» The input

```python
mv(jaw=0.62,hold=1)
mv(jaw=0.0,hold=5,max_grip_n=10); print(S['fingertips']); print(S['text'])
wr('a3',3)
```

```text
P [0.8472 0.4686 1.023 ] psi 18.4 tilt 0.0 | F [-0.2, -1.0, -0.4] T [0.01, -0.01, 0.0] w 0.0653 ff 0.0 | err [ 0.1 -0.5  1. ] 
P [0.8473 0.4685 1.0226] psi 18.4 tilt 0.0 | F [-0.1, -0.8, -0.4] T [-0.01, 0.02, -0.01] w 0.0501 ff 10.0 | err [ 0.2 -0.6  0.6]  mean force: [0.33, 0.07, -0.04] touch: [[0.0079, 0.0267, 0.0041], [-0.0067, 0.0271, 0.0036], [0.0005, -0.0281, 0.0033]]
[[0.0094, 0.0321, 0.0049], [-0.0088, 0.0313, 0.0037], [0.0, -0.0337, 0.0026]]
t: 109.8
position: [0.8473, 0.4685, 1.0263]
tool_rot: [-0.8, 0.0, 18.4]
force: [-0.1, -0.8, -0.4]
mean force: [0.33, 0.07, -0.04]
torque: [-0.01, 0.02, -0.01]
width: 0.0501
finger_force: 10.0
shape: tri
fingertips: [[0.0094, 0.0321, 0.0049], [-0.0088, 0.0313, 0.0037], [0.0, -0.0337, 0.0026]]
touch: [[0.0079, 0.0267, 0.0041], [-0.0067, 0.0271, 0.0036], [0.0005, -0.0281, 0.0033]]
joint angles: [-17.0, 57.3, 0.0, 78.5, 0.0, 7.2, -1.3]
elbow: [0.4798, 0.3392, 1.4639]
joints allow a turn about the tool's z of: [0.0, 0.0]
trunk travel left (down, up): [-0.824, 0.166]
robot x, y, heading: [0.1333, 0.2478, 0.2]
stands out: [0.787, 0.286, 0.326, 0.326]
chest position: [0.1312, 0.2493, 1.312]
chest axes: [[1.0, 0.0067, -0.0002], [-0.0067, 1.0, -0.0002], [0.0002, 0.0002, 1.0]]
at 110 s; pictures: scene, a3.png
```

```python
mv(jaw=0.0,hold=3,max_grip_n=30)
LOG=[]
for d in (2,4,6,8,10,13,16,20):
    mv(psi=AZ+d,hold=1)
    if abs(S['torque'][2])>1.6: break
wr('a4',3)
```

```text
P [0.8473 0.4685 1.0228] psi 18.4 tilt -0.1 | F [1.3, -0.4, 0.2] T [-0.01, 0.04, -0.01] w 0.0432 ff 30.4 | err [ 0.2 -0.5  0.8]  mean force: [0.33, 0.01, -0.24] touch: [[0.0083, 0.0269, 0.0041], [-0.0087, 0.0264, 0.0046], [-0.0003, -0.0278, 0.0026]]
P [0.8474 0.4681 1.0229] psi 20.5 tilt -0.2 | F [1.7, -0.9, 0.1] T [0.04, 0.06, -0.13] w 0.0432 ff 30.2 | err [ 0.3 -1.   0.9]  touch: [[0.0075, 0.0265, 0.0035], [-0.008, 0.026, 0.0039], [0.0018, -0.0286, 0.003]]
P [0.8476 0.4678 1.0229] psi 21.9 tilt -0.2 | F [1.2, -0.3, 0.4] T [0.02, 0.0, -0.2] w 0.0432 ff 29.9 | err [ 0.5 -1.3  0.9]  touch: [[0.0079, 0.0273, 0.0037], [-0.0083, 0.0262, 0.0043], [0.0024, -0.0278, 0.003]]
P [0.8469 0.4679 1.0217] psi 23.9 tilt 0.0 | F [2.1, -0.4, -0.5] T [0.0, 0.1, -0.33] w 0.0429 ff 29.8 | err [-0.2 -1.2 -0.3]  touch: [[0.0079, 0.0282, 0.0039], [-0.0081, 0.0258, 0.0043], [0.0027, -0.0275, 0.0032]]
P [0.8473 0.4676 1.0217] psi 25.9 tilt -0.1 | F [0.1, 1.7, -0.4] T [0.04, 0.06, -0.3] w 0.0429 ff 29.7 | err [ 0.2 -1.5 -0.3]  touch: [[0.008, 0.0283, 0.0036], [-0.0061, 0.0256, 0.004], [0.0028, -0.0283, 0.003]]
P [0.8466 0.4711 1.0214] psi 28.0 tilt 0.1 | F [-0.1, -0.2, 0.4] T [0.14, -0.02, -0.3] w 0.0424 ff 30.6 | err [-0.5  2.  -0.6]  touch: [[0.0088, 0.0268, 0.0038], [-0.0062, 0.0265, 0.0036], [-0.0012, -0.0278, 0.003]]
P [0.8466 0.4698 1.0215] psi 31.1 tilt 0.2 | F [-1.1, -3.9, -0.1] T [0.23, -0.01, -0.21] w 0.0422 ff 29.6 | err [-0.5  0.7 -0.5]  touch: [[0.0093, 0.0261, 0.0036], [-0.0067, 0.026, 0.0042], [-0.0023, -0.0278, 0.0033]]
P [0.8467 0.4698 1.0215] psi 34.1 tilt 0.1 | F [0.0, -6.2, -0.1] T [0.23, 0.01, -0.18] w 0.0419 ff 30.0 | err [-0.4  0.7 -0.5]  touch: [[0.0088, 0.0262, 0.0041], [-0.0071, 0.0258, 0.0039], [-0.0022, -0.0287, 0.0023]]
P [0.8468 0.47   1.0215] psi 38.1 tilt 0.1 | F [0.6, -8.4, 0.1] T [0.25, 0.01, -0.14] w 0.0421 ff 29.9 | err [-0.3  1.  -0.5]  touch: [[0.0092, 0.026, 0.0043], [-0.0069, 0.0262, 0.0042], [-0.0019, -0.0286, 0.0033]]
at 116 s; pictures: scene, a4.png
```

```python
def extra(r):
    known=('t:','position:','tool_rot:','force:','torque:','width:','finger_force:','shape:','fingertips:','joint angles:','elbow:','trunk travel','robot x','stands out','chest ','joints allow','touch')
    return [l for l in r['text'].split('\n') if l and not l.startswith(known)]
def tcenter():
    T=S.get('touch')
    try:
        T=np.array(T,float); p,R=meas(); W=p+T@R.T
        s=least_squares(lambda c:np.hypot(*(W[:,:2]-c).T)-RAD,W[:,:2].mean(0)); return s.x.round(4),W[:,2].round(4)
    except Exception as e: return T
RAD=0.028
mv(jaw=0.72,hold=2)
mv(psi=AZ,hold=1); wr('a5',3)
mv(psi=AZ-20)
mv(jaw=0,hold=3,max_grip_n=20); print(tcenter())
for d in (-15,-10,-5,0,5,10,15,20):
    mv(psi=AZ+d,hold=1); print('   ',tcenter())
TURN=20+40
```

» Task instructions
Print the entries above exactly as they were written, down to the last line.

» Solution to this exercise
```python
mv(jaw=0.62,hold=1)
mv(jaw=0.0,hold=5,max_grip_n=10); print(S['fingertips']); print(S['text'])
wr('a3',3)
```

```text
P [0.8472 0.4686 1.023 ] psi 18.4 tilt 0.0 | F [-0.2, -1.0, -0.4] T [0.01, -0.01, 0.0] w 0.0653 ff 0.0 | err [ 0.1 -0.5  1. ] 
P [0.8473 0.4685 1.0226] psi 18.4 tilt 0.0 | F [-0.1, -0.8, -0.4] T [-0.01, 0.02, -0.01] w 0.0501 ff 10.0 | err [ 0.2 -0.6  0.6]  mean force: [0.33, 0.07, -0.04] touch: [[0.0079, 0.0267, 0.0041], [-0.0067, 0.0271, 0.0036], [0.0005, -0.0281, 0.0033]]
[[0.0094, 0.0321, 0.0049], [-0.0088, 0.0313, 0.0037], [0.0, -0.0337, 0.0026]]
t: 109.8
position: [0.8473, 0.4685, 1.0263]
tool_rot: [-0.8, 0.0, 18.4]
force: [-0.1, -0.8, -0.4]
mean force: [0.33, 0.07, -0.04]
torque: [-0.01, 0.02, -0.01]
width: 0.0501
finger_force: 10.0
shape: tri
fingertips: [[0.0094, 0.0321, 0.0049], [-0.0088, 0.0313, 0.0037], [0.0, -0.0337, 0.0026]]
touch: [[0.0079, 0.0267, 0.0041], [-0.0067, 0.0271, 0.0036], [0.0005, -0.0281, 0.0033]]
joint angles: [-17.0, 57.3, 0.0, 78.5, 0.0, 7.2, -1.3]
elbow: [0.4798, 0.3392, 1.4639]
joints allow a turn about the tool's z of: [0.0, 0.0]
trunk travel left (down, up): [-0.824, 0.166]
robot x, y, heading: [0.1333, 0.2478, 0.2]
stands out: [0.787, 0.286, 0.326, 0.326]
chest position: [0.1312, 0.2493, 1.312]
chest axes: [[1.0, 0.0067, -0.0002], [-0.0067, 1.0, -0.0002], [0.0002, 0.0002, 1.0]]
at 110 s; pictures: scene, a3.png
```

```python
mv(jaw=0.0,hold=3,max_grip_n=30)
LOG=[]
for d in (2,4,6,8,10,13,16,20):
    mv(psi=AZ+d,hold=1)
    if abs(S['torque'][2])>1.6: break
wr('a4',3)
```

```text
P [0.8473 0.4685 1.0228] psi 18.4 tilt -0.1 | F [1.3, -0.4, 0.2] T [-0.01, 0.04, -0.01] w 0.0432 ff 30.4 | err [ 0.2 -0.5  0.8]  mean force: [0.33, 0.01, -0.24] touch: [[0.0083, 0.0269, 0.0041], [-0.0087, 0.0264, 0.0046], [-0.0003, -0.0278, 0.0026]]
P [0.8474 0.4681 1.0229] psi 20.5 tilt -0.2 | F [1.7, -0.9, 0.1] T [0.04, 0.06, -0.13] w 0.0432 ff 30.2 | err [ 0.3 -1.   0.9]  touch: [[0.0075, 0.0265, 0.0035], [-0.008, 0.026, 0.0039], [0.0018, -0.0286, 0.003]]
P [0.8476 0.4678 1.0229] psi 21.9 tilt -0.2 | F [1.2, -0.3, 0.4] T [0.02, 0.0, -0.2] w 0.0432 ff 29.9 | err [ 0.5 -1.3  0.9]  touch: [[0.0079, 0.0273, 0.0037], [-0.0083, 0.0262, 0.0043], [0.0024, -0.0278, 0.003]]
P [0.8469 0.4679 1.0217] psi 23.9 tilt 0.0 | F [2.1, -0.4, -0.5] T [0.0, 0.1, -0.33] w 0.0429 ff 29.8 | err [-0.2 -1.2 -0.3]  touch: [[0.0079, 0.0282, 0.0039], [-0.0081, 0.0258, 0.0043], [0.0027, -0.0275, 0.0032]]
P [0.8473 0.4676 1.0217] psi 25.9 tilt -0.1 | F [0.1, 1.7, -0.4] T [0.04, 0.06, -0.3] w 0.0429 ff 29.7 | err [ 0.2 -1.5 -0.3]  touch: [[0.008, 0.0283, 0.0036], [-0.0061, 0.0256, 0.004], [0.0028, -0.0283, 0.003]]
P [0.8466 0.4711 1.0214] psi 28.0 tilt 0.1 | F [-0.1, -0.2, 0.4] T [0.14, -0.02, -0.3] w 0.0424 ff 30.6 | err [-0.5  2.  -0.6]  touch: [[0.0088, 0.0268, 0.0038], [-0.0062, 0.0265, 0.0036], [-0.0012, -0.0278, 0.003]]
P [0.8466 0.4698 1.0215] psi 31.1 tilt 0.2 | F [-1.1, -3.9, -0.1] T [0.23, -0.01, -0.21] w 0.0422 ff 29.6 | err [-0.5  0.7 -0.5]  touch: [[0.0093, 0.0261, 0.0036], [-0.0067, 0.026, 0.0042], [-0.0023, -0.0278, 0.0033]]
P [0.8467 0.4698 1.0215] psi 34.1 tilt 0.1 | F [0.0, -6.2, -0.1] T [0.23, 0.01, -0.18] w 0.0419 ff 30.0 | err [-0.4  0.7 -0.5]  touch: [[0.0088, 0.0262, 0.0041], [-0.0071, 0.0258, 0.0039], [-0.0022, -0.0287, 0.0023]]
P [0.8468 0.47   1.0215] psi 38.1 tilt 0.1 | F [0.6, -8.4, 0.1] T [0.25, 0.01, -0.14] w 0.0421 ff 29.9 | err [-0.3  1.  -0.5]  touch: [[0.0092, 0.026, 0.0043], [-0.0069, 0.0262, 0.0042], [-0.0019, -0.0286, 0.0033]]
at 116 s; pictures: scene, a4.png
```

```python
def extra(r):
    known=('t:','position:','tool_rot:','force:','torque:','width:','finger_force:','shape:','fingertips:','joint angles:','elbow:','trunk travel','robot x','stands out','chest ','joints allow','touch')
    return [l for l in r['text'].split('\n') if l and not l.startswith(known)]
def tcenter():
    T=S.get('touch')
    try:
        T=np.array(T,float); p,R=meas(); W=p+T@R.T
        s=least_squares(lambda c:np.hypot(*(W[:,:2]-c).T)-RAD,W[:,:2].mean(0)); return s.x.round(4),W[:,2].round(4)
    except Exception as e: return T
RAD=0.028
mv(jaw=0.72,hold=2)
mv(psi=AZ,hold=1); wr('a5',3)
mv(psi=AZ-20)
mv(jaw=0,hold=3,max_grip_n=20); print(tcenter())
for d in (-15,-10,-5,0,5,10,15,20):
    mv(psi=AZ+d,hold=1); print('   ',tcenter())
TURN=20+40
```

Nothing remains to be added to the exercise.